Amazon planning ad-supported streaming video service separate from Prime

If cheaper than Netflix, will Amazon pull more users into its ecosystem?
Amazon Prime Instant Video

Amazon’s Instant Video offerings make its annual Prime membership even more appealing, but word is that the company has a separate video streaming option in the works to undercut Netflix.

The New York Post reports that Amazon intends to launch an ad-supported video streaming service, which will offer much of the same kind of content - hit TV shows and major films - but with advertisements running alongside all of it.

The trade-off for the adverts, naturally, is that Amazon can potentially offer the service at a lower subscription fee than a rival like Netflix.

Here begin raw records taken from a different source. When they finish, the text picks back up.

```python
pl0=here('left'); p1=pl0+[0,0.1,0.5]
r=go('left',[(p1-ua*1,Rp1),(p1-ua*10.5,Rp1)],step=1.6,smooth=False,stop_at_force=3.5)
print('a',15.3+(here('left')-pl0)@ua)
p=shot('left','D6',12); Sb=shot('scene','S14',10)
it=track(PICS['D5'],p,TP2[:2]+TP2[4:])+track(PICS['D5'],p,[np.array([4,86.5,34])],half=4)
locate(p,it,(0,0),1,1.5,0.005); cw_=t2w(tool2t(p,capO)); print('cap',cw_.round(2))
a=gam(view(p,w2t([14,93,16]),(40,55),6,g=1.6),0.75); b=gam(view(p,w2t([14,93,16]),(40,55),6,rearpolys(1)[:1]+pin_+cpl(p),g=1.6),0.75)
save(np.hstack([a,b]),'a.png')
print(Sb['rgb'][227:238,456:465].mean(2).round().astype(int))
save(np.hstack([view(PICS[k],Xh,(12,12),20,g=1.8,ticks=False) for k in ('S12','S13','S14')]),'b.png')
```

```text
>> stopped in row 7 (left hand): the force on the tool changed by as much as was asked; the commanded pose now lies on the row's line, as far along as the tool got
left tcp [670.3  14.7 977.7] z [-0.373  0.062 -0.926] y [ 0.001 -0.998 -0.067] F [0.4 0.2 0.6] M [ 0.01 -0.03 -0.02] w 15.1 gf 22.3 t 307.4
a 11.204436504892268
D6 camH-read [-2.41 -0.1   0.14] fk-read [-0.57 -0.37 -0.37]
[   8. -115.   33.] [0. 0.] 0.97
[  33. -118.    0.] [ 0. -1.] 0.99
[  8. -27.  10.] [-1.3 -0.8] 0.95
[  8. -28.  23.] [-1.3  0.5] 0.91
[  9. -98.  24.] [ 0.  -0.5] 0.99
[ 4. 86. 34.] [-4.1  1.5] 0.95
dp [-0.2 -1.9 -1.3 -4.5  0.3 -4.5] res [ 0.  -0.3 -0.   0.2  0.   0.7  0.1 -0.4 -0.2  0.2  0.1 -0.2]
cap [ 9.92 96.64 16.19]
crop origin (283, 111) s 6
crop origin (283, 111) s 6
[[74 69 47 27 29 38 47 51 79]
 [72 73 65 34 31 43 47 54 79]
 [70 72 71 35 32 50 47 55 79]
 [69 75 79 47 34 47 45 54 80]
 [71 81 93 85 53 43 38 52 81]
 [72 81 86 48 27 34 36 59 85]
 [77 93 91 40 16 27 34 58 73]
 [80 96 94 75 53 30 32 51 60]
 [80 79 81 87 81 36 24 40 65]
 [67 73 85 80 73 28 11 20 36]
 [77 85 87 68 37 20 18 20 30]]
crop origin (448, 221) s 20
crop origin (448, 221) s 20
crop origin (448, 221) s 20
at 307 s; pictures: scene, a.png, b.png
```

So while it won’t be a free service, the lure of saving a couple quid a month might pull many viewers into the fray.

Prime Instant Video (pictured) will continue on as-is, since it’s now a key component of the £79-yearly Prime membership, which bundles free two-day shipping and other included streaming media.

But really, the new service is eyed to ultimately help convert more people into Prime members, once they realize an ad-free option is available. And it’ll only help with sales of the Fire TV and Fire TV Stick, as well, and perhaps even Amazon’s Kindle Fire tablets.

According to the Post report, the service will launch in early 2015. And while an earlier report from this past spring was denied by Amazon, the Post’s sources say “it’s a definite go” now. Once pricing details emerge, we’ll have a better sense of how valuable such an offering could be.